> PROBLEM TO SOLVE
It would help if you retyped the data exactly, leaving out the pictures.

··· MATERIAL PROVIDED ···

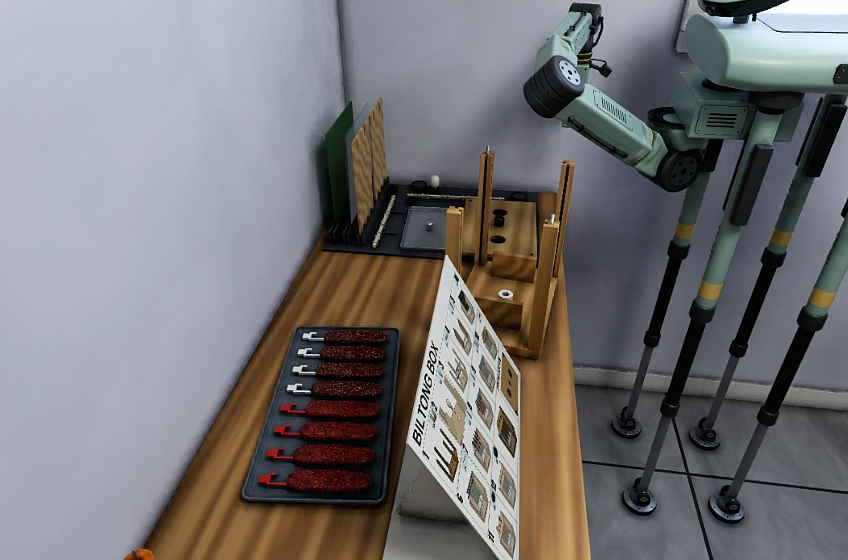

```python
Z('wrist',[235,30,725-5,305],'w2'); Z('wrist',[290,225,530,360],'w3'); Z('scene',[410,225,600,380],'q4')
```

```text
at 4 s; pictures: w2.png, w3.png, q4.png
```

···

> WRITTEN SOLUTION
```python
Z('wrist',[235,30,725-5,305],'w2'); Z('wrist',[290,225,530,360],'w3'); Z('scene',[410,225,600,380],'q4')
```

```text
at 4 s; pictures: w2.png, w3.png, q4.png
```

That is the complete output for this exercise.